Настроение в это утро было, естественно, поганое. Сами мы тоже не так, что¬бы очень надежные. В общем, есть о чем поразмыслить. Я – подвижней. Никто мне лежать неподвижно не велит, а посему обслуживаю и себя, и Сережу. Он немного старше, хотя и я уже не сопляк. Прочел, пожалуй, больше я, но разносторонней, пожалуй, он. А уж жизненного опыта в самых неожиданных областях у него навалом. Но все же с ним, старшим технологом цеха большого завода и по совместительству преподавателем УКП технологического института, мы говорим по преимуществу о литературе, политике, философии.
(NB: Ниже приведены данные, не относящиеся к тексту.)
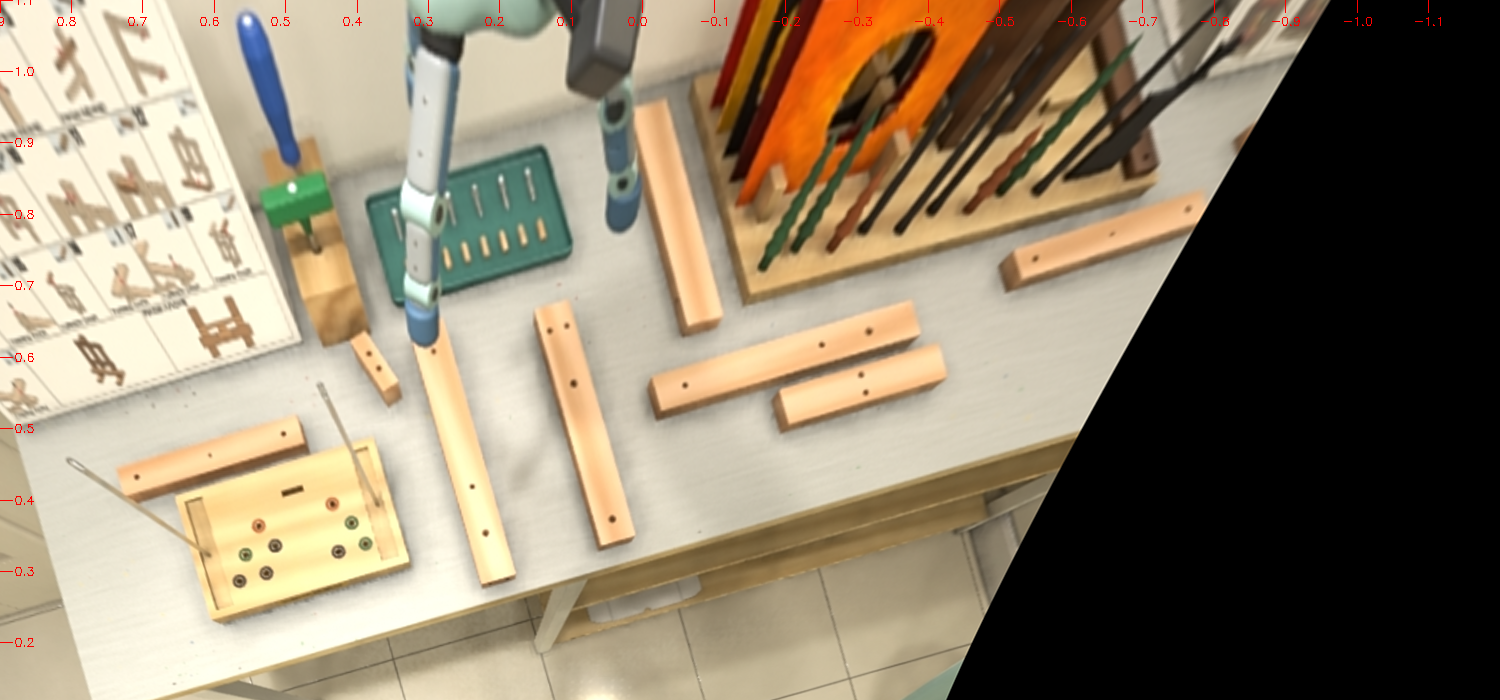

По нашим временам необычно. Немного завидую его образованности, спортив¬ным разрядам и явному успеху у женщин. С ним интересно. В шутку говорю: давай или выписываться вместе или помирать, а то скукота заест.
Смеется. Он вообще много смеется, но сегодня настроение несколько подавленное и лежим молча. Вдруг он говорит:
- Послушай, давай я расскажу тебе свою биографию. Не возражаешь? Уж очень из меня прёт. А ты рассудишь.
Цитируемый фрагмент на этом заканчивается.